Nortec Genesis

Nortec’s roots go deep, to the early 1970s with the birth of electronica and the beginnings of the Latin pop renaissance. While krautrock experiemented with raw synthesized sounds and beats, the development and audience of norteño and tambora/ banda music spread far and wide along with the development of stunning visual displays during performances of some groups that included laser light shows, projected images, visual effects, and smoke machines. Fashion and hair styles of the audience evolved along with the music. Hot Mexican fashion and hair styles with sultry, sexy looks were popular. Women would buy such styles from well known manufacturers as Noriko wigs to wear along with provocative fashion looks and the requisite high heels to capture perfectly Tijuana’s border identity. There was a sense of fun and sexuality that infused the audience members.
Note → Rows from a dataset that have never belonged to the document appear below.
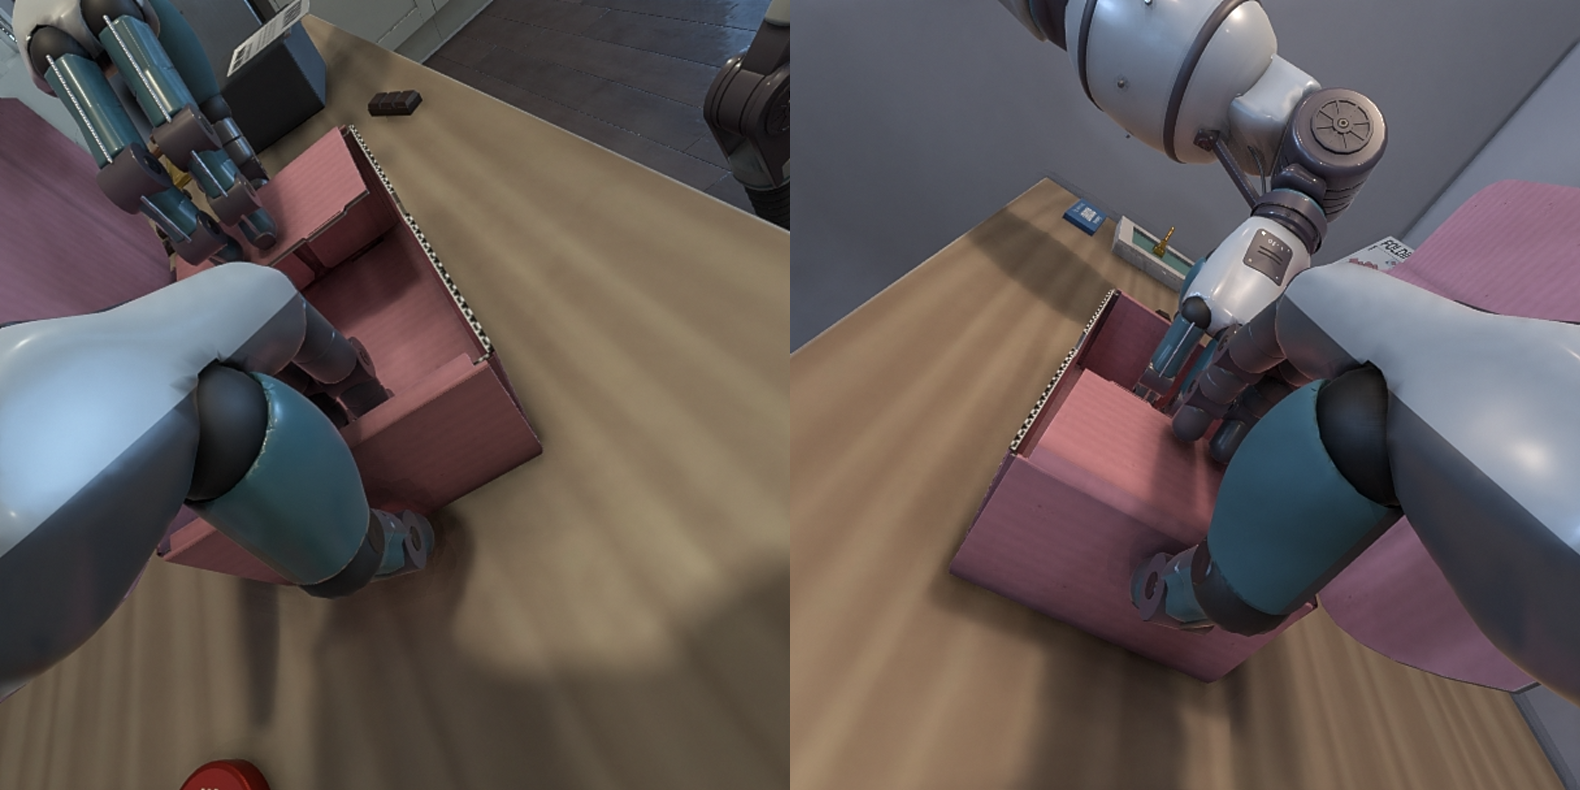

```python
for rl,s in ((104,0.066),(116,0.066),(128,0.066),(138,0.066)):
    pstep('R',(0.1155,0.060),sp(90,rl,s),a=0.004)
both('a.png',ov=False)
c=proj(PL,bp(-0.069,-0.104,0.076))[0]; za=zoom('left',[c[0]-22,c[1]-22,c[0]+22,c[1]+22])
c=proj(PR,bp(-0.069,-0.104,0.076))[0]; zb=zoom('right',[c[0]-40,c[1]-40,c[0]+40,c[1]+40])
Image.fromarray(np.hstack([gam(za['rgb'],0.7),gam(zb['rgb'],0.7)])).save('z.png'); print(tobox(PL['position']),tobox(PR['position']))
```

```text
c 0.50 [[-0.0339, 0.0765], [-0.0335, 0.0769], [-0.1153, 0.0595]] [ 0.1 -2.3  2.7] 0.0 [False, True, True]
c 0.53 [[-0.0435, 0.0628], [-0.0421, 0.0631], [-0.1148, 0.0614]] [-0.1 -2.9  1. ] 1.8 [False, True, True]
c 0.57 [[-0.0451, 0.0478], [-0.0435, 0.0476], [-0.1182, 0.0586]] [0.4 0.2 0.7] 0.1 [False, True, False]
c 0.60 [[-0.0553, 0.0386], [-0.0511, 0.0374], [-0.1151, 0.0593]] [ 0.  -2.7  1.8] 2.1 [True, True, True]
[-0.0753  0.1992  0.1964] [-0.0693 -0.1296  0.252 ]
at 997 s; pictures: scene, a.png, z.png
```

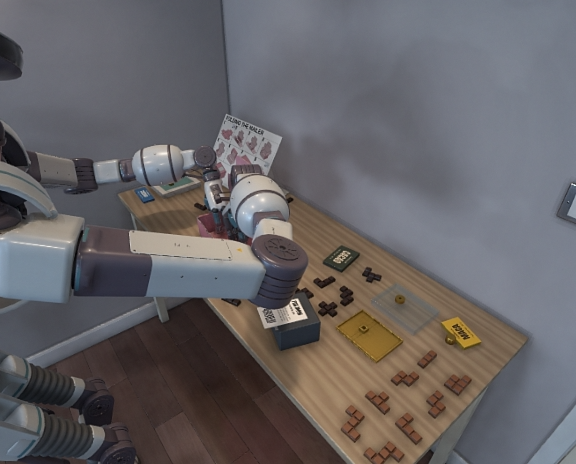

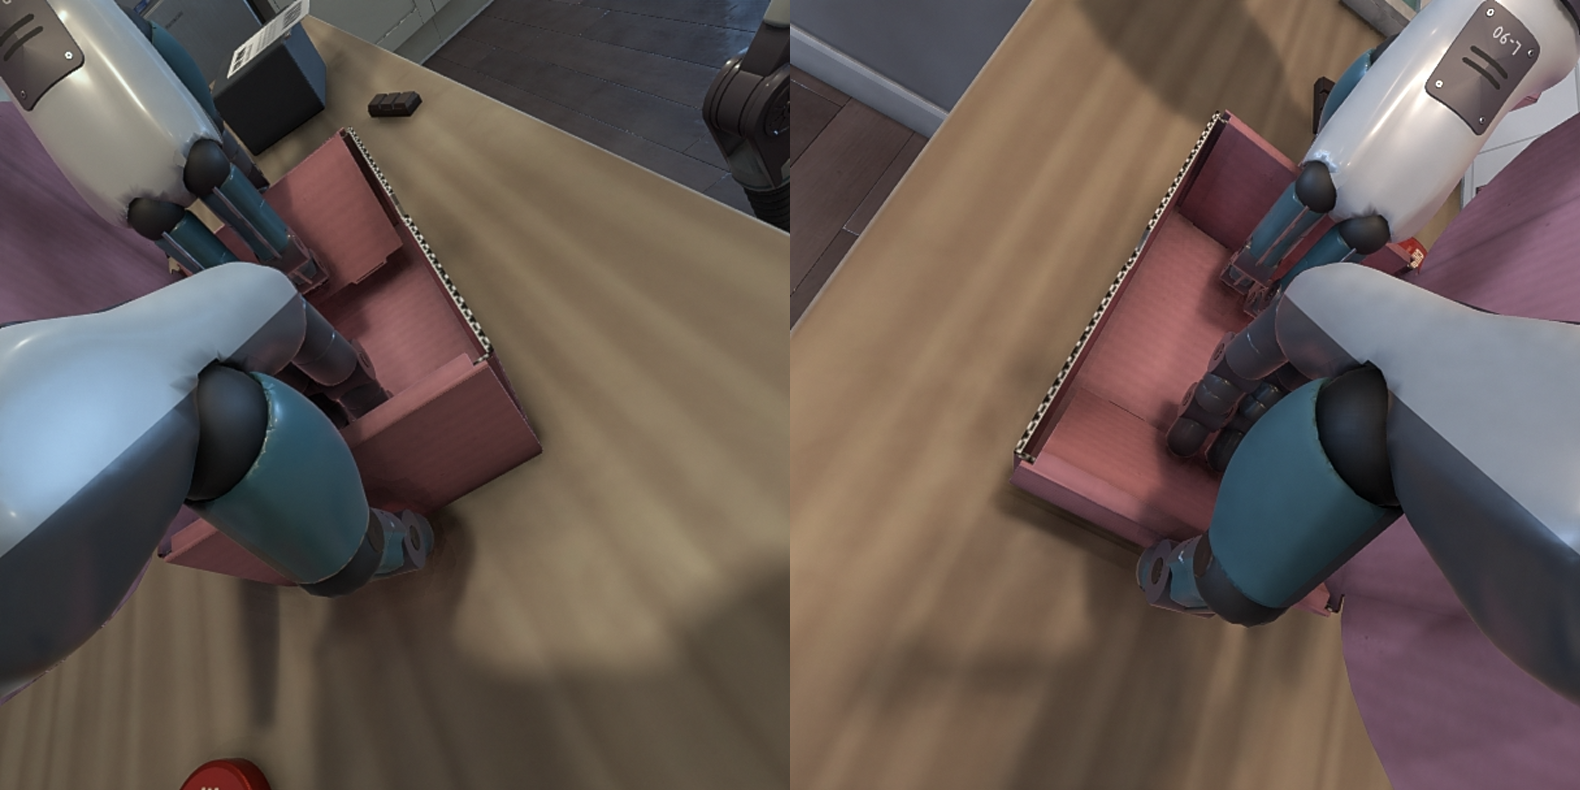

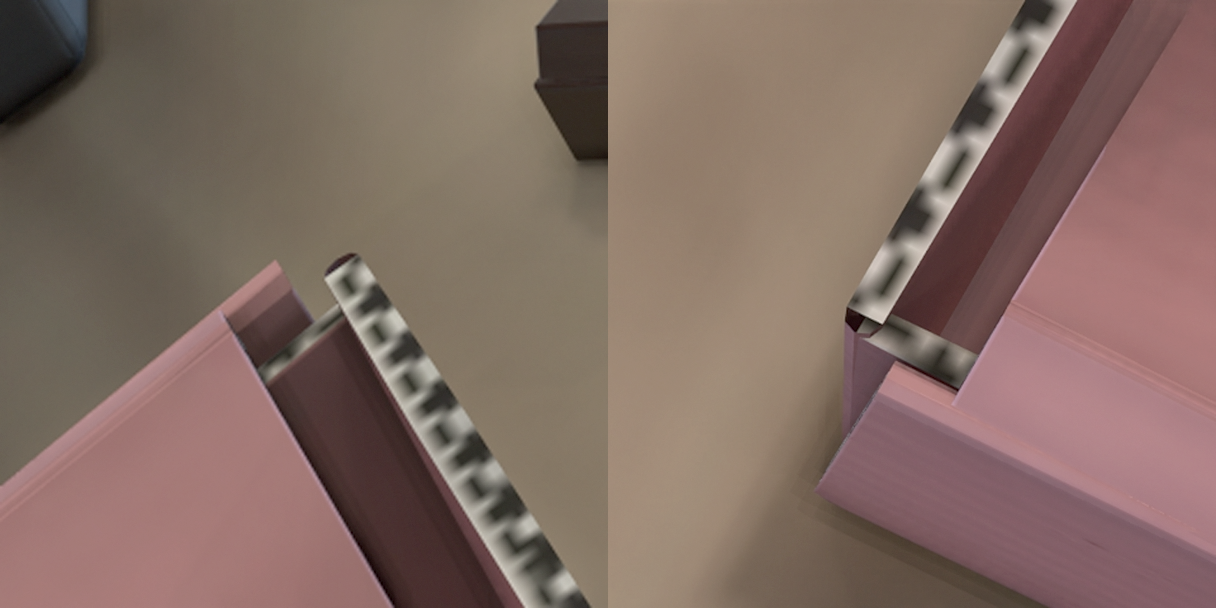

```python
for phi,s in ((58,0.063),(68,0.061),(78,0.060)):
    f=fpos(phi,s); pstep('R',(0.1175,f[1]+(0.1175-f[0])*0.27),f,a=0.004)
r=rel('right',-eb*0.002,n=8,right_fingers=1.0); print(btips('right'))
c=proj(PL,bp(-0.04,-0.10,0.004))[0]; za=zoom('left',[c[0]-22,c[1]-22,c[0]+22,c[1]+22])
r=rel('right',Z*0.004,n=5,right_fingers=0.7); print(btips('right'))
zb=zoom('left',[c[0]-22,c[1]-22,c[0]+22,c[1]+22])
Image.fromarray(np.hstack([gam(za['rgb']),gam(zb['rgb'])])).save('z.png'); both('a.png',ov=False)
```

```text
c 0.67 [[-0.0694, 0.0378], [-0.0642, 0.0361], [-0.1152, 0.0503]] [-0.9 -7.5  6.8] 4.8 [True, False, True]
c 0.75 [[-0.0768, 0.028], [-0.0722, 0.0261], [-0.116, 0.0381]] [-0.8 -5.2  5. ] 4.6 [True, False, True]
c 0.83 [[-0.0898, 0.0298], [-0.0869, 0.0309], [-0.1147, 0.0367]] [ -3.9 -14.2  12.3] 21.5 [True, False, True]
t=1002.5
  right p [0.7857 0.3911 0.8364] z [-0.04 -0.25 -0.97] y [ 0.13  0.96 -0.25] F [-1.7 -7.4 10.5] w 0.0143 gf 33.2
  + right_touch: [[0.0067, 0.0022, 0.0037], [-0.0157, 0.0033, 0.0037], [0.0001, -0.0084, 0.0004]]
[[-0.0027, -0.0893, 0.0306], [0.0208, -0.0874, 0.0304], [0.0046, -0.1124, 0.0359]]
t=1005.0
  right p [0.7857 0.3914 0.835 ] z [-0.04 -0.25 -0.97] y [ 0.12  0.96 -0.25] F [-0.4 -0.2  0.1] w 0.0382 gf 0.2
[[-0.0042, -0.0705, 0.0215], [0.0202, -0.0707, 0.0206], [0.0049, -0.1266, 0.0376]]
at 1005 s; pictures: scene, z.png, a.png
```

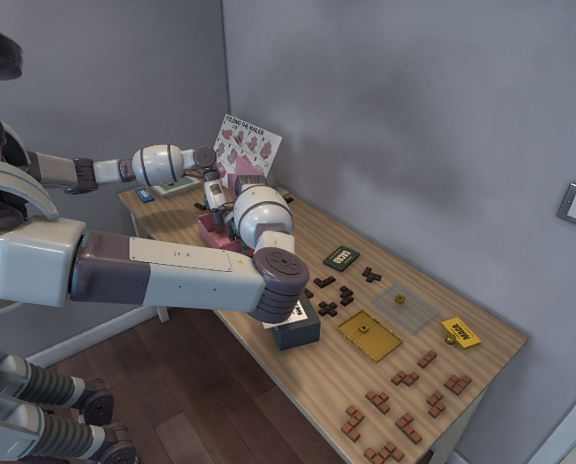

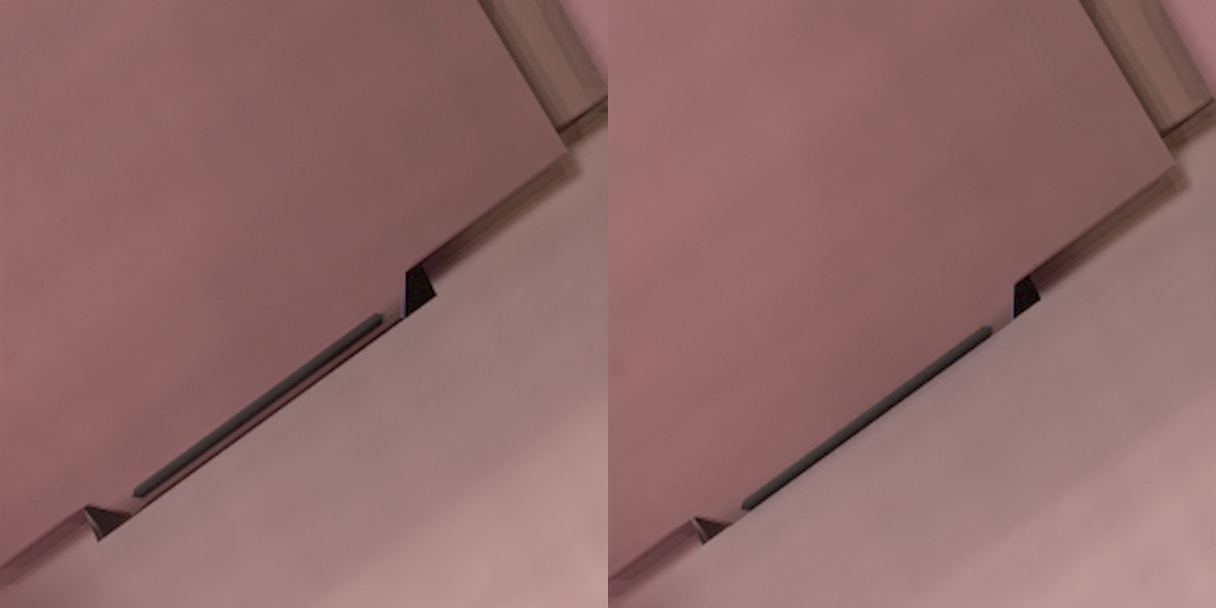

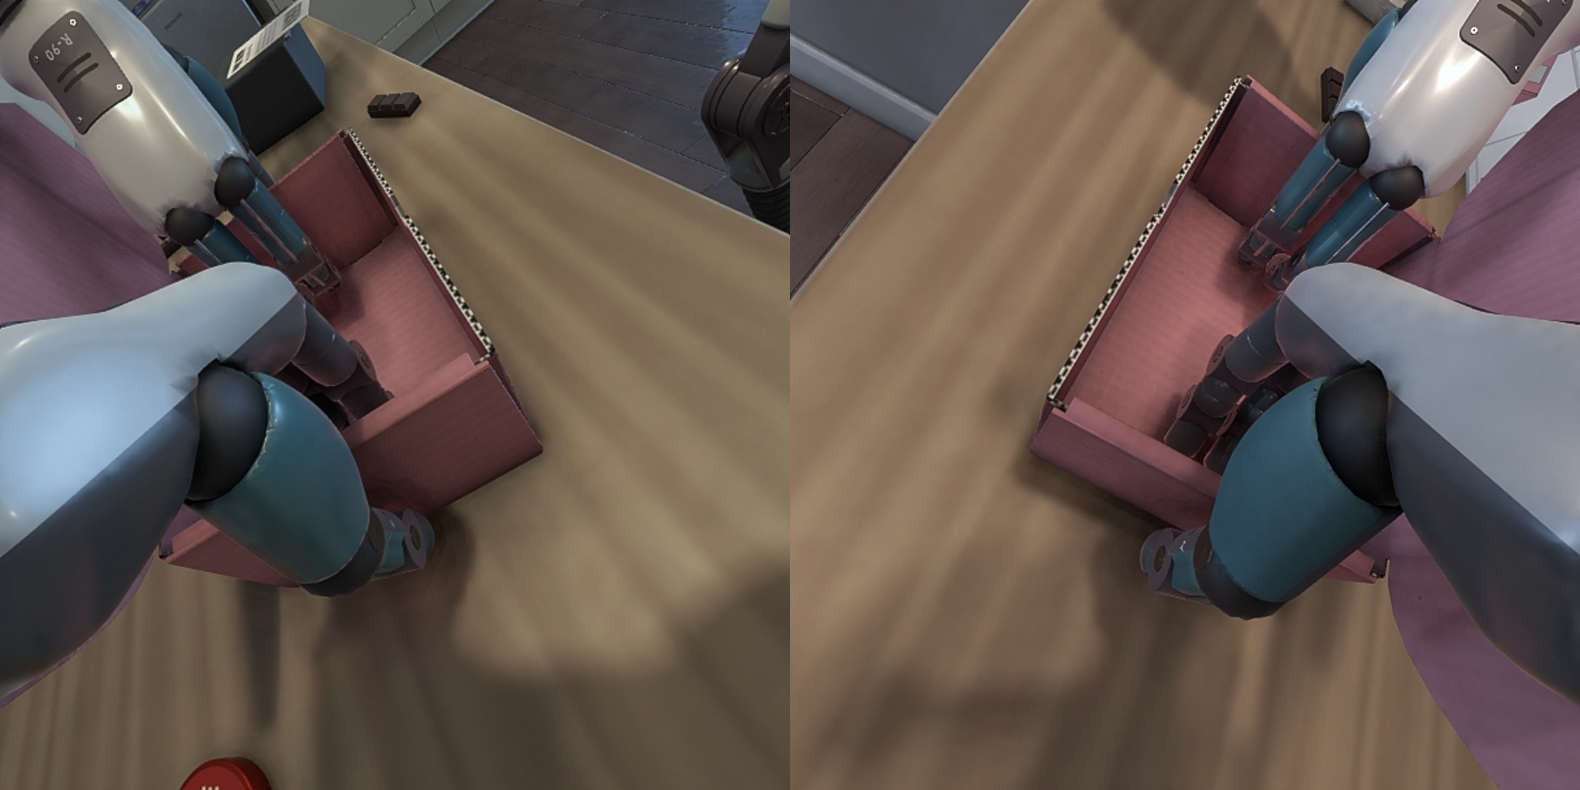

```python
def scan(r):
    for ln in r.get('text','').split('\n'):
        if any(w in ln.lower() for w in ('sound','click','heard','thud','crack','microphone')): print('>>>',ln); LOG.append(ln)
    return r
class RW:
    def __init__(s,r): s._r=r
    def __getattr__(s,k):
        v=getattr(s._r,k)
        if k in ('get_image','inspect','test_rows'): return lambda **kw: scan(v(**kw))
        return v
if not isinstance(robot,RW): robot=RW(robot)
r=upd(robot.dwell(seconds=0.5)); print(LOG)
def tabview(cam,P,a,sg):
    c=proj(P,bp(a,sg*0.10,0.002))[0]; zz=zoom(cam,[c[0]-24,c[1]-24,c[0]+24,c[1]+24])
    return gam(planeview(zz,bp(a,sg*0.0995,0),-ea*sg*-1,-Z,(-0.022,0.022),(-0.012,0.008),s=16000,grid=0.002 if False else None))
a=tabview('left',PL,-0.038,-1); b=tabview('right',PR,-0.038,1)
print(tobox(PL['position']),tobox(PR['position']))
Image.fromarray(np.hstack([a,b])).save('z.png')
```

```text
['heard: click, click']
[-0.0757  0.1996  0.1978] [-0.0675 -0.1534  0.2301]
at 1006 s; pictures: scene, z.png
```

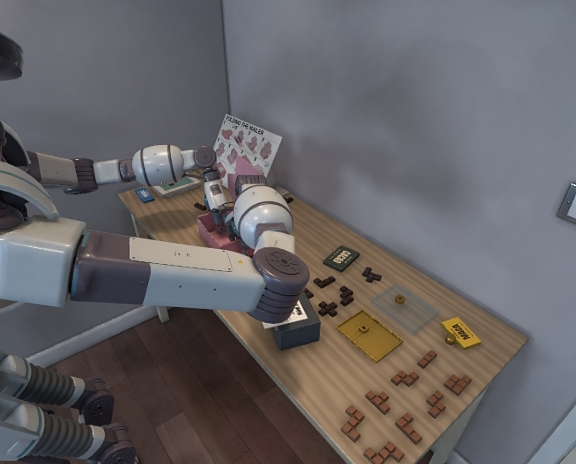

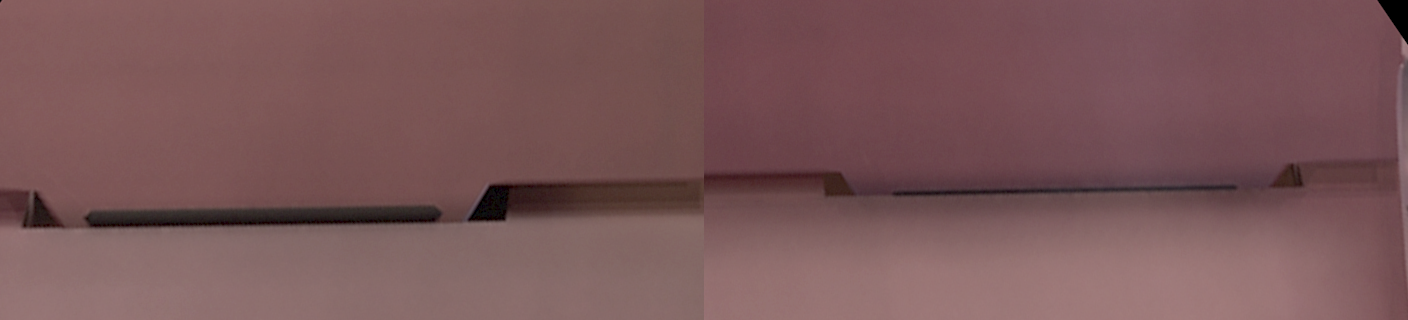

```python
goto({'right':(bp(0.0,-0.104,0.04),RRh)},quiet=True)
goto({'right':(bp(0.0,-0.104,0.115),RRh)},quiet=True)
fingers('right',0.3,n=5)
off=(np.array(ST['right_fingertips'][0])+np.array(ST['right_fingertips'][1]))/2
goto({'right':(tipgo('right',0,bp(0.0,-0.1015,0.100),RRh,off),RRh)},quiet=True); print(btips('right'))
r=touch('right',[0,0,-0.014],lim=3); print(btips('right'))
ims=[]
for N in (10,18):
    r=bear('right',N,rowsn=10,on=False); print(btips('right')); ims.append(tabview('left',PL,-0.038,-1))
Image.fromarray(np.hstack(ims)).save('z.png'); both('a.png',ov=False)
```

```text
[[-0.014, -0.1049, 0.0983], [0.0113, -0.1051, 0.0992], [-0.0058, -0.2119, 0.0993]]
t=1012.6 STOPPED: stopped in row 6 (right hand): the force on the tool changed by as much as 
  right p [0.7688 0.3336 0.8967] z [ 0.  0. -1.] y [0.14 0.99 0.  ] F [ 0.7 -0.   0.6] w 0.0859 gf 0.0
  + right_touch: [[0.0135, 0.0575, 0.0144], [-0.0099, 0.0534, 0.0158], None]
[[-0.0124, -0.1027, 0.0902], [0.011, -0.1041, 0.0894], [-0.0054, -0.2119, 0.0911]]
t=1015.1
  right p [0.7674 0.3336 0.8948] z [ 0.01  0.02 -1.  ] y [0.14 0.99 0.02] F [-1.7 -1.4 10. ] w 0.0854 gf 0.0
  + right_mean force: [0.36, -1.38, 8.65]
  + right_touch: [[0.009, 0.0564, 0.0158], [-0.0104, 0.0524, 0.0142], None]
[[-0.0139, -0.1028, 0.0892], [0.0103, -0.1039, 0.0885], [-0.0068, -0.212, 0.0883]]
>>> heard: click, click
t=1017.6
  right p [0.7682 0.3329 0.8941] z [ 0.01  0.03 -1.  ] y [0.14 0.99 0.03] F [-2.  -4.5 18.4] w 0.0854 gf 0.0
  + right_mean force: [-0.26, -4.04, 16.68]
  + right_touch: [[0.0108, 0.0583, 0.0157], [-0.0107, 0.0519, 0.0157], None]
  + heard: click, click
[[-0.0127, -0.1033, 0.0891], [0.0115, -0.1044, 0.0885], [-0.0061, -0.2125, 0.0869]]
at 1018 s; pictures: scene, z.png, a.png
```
For those of us who lived just across the border from Tijuana, the fact the legal drinking age in Tijuana is 18 years old, made a cross-border night out an attractive option for us U.S. residents who were not able to drink legally in the States. I use to blame those early days of heavy drinking in Tijuana as to why I became an alcoholic. And with the National Institute on Alcohol Abuse and Alcoholism (NIAAA) defines Alcohol Use Disorder (AUD) as a “chronic relapsing brain disease”, hey, I was doomed. Not so said my girlfriend. She had found an online site called LifeBac that gives people all the tools to succeed starting with the medicine called Baclofen which removes or strongly suppresses cravings for alcohol in 92% of people. This is not the typical medicine for alcohol rehab. Unlike Antabuse which just makes you be like crap if you have any alcohol at all, baclofen’s action on the GABA receptors in the brain help lessen cravings and withdrawal symptoms for alcohol. Although some studies exploring the effectiveness of baclofen have come up with mixed results and it has not yet received approval by the U.S. Food & Drug Administration (FDA) as a safe and effective treatment for alcohol or drug use disorders, doctors in Europe have been using it for quite a while to curb excessive drinking. So no more excuses, sorry about that Tijuana, I have been on baclofen for 6 months. My new program uses pharmacotherapy (baclofen with titration dosaging) and psychotherapy. It’s working. My alcohol cravings are under control. Baclofen doesn’t affect the taste of alcohol or the pleasure of drinking. It simply removes the addictive components that led to overindulgence. I can now drink in moderation. I can go out clubbing with my girlfriend and thoroughly enjoy the music, have a drink or two and be satisfied. Baclofen has changed my life.

These separately developing influences would flirt over the next two decades, from the occasional Latin-flavored, electronic-assisted disco track to the more experimental synth pop of the 1980s. However, it was not until the 1990s that the explosion of electronic music truly began to offer a way to merge the traditional sounds with the power of modern music.

When house, trance, techno and electro (et al) began to dominate the world and artists truly began to use computers to compose, the cumulative effect was to revolutionize the way that music was created. The unintentional result was an increase in authentic expression — electronica had the power to accept and transform while preserving even the most idiosyncratic and traditional forms of music.

Brass, accordion, and sonorous bajo sexto, fused with electronic elements were the sounds of traditional norteño music. . With folk rhythms overlapping with modern beats these energetic compositions were at once futuristic yet heavy with nostalgia.

Fussible (Pepe Mogt) began using banda sinaloense and norteño samples in electronic compositions near the end of the decade, and amassed a collection of tambora and norteño samples to use and distribute to other artists, chiefly Bostich (Ramon Amezcua), Clorofila (Jorge Verdín) and Hiperboreal (Pedro Gabriel Beas), the current members of the collective.

The “Nor-Tec Sampler” was the first fruit of these collaborations, a collection of diverse but stylistically-related sounds and beats that presented a perfect representation of the modern sound of Tijuana.

“The Tijuana Sessions” grew out of this genesis. “Volume 3” of that series was nominated for two Latin Grammy awards, and “Tijuana Sound Machine” for a Best Latin Rock/ Alternative Grammy.

Since that fateful serendipity in 1999, the Nortec has toured the world, bringing true Tijuana to Hannover for the Expo 2000, to the Elysée Montmartre, to Japan, New York, London…

The visual side of the performance is taken care of by the “Colectivo Visual” a group of designers and VJs. The film “Tijuana Makes Me Happy” reverses the equation, with a Nortec soundtrack under the thoroughly authentic visual narrative — the song itself even made it into the 2006 FIFA World Cup video game soundtrack.